Structured myeloid cells and anti-angiogenic therapy in alveolar soft part sarcoma

Abstract

Alveolar soft part sarcoma (ASPS) is a rare soft tissue sarcoma and the clinical management of patients with unresectable, metastatic disease is still challenging. ASPS expresses an array of potentially therapeutically targetable, angiogenesis-related molecules and, importantly, it has a distinctive angiogenic phenotype marked by a peculiar tumor-associated vasculature. Several studies, conducted in transgenic mouse models and in a large variety of human tumors of different histotype, clearly proved the substantial contribution of tumor-infiltrating myeloid cells, such as myeloid derived suppressor cells, monocytes and macrophages, in the formation and maintenance of abnormal blood vessels in tumors. By immunohistochemistry we thus explored the presence and the distribution of cells expressing myeloid markers in the inflammatory infiltrate of surgical treated metastatic ASPS. Indeed, we found that myeloid cells expressing CD14 and CD163 markers constitute the prominent cells in the inflammatory infiltrate of ASPS. These macrophage-like cells form a network surrounding the endothelial cells, or, interspersed in the tumor nest, they keep deep contact with tumor cells. In this commentary, we discussed our findings in relation to the recently published paper by Kummar and colleagues reporting the clinical and molecular results of a phase II clinical trial in patients with unresectable, metastatic ASPS treated with the anti-angiogenic drug cediranib, targeting the VEGFR-1,-2,-3 tyrosine kinases.

Figure 1

Macrophages are key components of the inflammatory microenvironment in metastatic alveolar soft part sarcoma.

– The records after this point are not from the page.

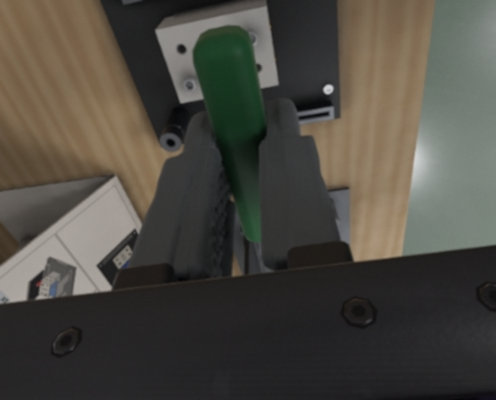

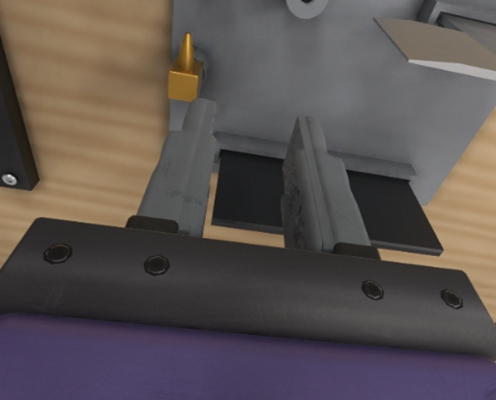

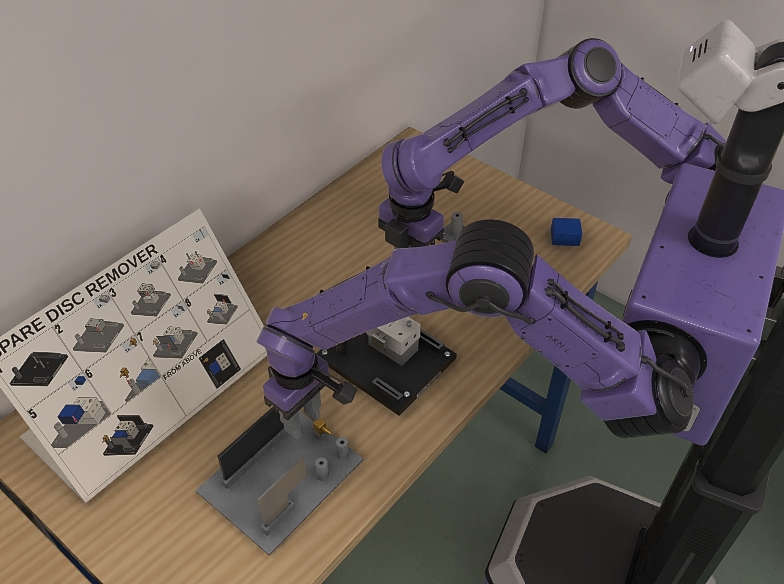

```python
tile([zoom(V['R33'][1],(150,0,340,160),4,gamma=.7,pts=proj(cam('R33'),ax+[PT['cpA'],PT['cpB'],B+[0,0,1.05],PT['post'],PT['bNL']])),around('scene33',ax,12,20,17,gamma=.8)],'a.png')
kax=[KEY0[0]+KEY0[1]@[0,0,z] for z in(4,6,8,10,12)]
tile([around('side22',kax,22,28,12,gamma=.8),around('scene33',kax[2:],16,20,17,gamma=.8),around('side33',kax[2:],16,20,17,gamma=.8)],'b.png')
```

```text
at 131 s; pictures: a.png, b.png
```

Immunohistochemical analysis of CD163+ cells infiltrating an untreated ASPS lesion (A-B). As evidenced by the higher magnification image these cells are found in two distinct localizations: they are interspersed within nest tumor cells (circle) and they are also detectable in the perivascular region (arrows). (B) Confocal microscopy imaging of CD163+ cells (green) shows that they are aligned to endothelial VEGFR2+ cells (red) (C). CD14 staining closely resembles that of CD163 (D) and double staining confirms that CD31+ endothelial cells (green) are lined by CD14+ macrophages (red). (E) A similar distribution of immunoreactivity is observed for CSFR-1 (F).